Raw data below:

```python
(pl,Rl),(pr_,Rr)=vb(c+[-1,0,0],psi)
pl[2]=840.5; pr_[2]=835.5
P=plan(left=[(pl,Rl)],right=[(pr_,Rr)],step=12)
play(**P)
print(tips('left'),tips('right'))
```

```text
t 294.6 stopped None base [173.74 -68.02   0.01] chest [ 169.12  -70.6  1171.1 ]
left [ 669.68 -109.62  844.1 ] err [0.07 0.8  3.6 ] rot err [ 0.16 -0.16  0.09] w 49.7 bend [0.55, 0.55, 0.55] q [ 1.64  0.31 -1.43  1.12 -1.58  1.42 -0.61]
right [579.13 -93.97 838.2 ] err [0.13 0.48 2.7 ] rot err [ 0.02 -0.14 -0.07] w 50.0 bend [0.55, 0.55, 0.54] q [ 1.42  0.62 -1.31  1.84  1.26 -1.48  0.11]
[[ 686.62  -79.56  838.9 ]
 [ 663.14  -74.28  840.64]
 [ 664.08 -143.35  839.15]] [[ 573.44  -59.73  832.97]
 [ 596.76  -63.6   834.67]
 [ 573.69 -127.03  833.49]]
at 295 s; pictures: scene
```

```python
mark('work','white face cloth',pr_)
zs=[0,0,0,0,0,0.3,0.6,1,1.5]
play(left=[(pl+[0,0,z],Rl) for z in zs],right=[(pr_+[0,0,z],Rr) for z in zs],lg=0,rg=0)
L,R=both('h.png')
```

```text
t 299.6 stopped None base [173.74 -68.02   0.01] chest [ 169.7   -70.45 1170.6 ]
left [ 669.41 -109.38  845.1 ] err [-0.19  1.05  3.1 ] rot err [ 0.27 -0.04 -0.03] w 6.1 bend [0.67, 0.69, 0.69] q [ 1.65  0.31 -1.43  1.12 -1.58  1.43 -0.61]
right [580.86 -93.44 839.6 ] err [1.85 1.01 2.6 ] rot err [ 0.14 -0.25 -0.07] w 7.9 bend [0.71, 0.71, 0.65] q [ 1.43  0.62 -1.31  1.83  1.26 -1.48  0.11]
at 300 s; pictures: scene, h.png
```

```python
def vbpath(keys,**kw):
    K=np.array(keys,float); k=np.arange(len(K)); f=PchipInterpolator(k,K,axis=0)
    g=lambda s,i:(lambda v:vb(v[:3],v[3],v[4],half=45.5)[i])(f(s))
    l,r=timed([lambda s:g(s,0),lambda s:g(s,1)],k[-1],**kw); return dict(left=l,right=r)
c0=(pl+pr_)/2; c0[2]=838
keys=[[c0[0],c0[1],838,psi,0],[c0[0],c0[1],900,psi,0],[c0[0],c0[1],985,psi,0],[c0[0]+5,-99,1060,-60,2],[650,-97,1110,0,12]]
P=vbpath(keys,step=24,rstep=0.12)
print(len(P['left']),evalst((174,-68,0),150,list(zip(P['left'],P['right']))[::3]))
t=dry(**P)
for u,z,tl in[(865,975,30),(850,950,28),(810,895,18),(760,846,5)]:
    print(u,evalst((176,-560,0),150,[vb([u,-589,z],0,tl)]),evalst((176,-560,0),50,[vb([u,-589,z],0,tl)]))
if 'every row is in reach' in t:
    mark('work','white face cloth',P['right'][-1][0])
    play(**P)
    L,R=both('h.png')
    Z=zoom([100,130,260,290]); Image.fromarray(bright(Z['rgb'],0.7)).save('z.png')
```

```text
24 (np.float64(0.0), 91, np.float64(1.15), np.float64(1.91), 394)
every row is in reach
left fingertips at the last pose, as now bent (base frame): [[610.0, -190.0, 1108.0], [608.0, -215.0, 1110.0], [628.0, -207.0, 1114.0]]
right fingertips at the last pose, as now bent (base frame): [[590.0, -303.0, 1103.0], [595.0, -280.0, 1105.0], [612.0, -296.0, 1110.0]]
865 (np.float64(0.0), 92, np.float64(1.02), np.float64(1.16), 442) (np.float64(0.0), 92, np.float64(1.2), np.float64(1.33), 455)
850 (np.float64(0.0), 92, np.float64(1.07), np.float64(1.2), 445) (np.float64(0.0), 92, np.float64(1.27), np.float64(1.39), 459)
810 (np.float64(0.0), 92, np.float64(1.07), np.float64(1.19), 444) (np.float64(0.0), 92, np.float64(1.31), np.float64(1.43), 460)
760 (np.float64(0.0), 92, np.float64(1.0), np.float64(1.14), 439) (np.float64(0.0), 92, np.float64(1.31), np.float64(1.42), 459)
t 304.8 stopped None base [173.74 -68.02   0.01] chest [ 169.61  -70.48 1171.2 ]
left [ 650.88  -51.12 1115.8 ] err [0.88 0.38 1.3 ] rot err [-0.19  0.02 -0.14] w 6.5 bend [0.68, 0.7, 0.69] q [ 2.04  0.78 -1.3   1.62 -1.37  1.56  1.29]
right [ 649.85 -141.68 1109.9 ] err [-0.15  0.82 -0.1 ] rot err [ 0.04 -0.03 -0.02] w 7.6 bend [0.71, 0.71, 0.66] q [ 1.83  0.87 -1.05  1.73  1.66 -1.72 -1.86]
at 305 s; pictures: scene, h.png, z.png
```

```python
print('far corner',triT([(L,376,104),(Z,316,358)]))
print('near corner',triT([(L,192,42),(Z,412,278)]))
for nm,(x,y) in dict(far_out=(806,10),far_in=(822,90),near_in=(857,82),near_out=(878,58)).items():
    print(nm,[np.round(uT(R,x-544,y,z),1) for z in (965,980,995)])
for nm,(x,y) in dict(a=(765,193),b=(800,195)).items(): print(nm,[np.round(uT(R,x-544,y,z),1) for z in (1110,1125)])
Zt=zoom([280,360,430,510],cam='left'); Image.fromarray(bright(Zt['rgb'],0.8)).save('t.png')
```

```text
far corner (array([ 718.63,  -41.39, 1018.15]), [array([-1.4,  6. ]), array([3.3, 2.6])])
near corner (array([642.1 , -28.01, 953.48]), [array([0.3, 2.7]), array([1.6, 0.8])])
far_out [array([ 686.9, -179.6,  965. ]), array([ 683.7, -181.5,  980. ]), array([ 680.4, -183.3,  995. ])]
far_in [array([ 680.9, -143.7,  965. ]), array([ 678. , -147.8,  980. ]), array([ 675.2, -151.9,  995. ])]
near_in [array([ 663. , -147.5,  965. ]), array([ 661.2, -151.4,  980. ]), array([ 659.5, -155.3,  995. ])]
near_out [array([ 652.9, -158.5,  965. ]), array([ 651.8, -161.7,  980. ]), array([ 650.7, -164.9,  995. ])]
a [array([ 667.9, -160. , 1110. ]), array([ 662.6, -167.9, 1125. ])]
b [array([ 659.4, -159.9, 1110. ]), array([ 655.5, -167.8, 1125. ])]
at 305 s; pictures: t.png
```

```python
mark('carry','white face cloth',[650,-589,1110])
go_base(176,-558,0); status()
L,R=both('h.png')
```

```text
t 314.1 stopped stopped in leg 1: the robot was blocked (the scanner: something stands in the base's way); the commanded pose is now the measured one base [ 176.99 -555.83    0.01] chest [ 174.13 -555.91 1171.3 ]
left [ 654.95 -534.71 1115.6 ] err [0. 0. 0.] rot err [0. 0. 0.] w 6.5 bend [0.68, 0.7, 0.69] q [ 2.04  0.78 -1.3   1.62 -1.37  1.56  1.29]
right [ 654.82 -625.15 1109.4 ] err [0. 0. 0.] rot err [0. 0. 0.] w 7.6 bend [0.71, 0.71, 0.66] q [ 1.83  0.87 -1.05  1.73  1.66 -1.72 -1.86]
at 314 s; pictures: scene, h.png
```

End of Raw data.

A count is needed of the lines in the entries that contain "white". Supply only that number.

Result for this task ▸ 3